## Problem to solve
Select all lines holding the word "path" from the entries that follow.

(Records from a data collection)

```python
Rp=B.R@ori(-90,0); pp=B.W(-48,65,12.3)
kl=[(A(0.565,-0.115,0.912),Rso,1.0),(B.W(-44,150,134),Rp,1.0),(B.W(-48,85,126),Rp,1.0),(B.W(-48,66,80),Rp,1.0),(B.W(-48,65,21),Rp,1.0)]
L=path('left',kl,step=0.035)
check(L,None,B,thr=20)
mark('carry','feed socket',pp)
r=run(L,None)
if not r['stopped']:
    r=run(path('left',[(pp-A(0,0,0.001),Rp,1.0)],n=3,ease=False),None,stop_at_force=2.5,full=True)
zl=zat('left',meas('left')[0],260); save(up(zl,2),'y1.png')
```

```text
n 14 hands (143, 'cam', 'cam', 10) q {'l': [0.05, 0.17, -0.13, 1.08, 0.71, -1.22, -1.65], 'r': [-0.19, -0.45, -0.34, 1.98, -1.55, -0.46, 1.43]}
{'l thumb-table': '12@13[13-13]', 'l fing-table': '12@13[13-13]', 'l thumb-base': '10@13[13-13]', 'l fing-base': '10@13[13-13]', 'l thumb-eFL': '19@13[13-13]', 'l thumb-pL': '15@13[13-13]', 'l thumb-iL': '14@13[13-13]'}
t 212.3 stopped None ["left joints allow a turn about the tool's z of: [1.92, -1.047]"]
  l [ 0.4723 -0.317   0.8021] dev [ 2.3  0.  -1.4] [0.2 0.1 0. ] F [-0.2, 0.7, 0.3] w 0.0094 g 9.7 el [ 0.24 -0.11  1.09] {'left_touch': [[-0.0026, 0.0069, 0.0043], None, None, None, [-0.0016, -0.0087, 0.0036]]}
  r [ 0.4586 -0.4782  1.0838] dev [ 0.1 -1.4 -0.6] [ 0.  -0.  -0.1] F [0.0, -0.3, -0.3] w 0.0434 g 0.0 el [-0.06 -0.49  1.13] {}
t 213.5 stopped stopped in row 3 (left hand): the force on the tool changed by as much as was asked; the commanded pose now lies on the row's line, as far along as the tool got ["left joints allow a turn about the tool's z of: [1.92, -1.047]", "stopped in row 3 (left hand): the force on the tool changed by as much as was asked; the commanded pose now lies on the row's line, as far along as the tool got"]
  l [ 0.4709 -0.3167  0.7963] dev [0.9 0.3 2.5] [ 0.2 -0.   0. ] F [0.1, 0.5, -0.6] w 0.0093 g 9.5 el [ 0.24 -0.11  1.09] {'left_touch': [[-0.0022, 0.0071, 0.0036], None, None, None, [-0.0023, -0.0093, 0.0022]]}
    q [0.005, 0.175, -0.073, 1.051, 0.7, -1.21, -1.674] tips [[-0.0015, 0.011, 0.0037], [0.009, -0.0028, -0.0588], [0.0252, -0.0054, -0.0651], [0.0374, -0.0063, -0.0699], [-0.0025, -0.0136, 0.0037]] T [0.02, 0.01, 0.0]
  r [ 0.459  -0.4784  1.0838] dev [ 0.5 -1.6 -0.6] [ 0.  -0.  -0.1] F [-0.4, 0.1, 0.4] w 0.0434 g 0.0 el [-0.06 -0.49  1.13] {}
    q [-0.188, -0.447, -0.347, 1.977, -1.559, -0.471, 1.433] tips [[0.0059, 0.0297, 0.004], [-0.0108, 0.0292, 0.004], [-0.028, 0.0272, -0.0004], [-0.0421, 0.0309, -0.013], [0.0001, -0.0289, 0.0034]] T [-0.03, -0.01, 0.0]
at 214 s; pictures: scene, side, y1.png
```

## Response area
L=path('left',kl,step=0.035)
    r=run(path('left',[(pp-A(0,0,0.001),Rp,1.0)],n=3,ease=False),None,stop_at_force=2.5,full=True)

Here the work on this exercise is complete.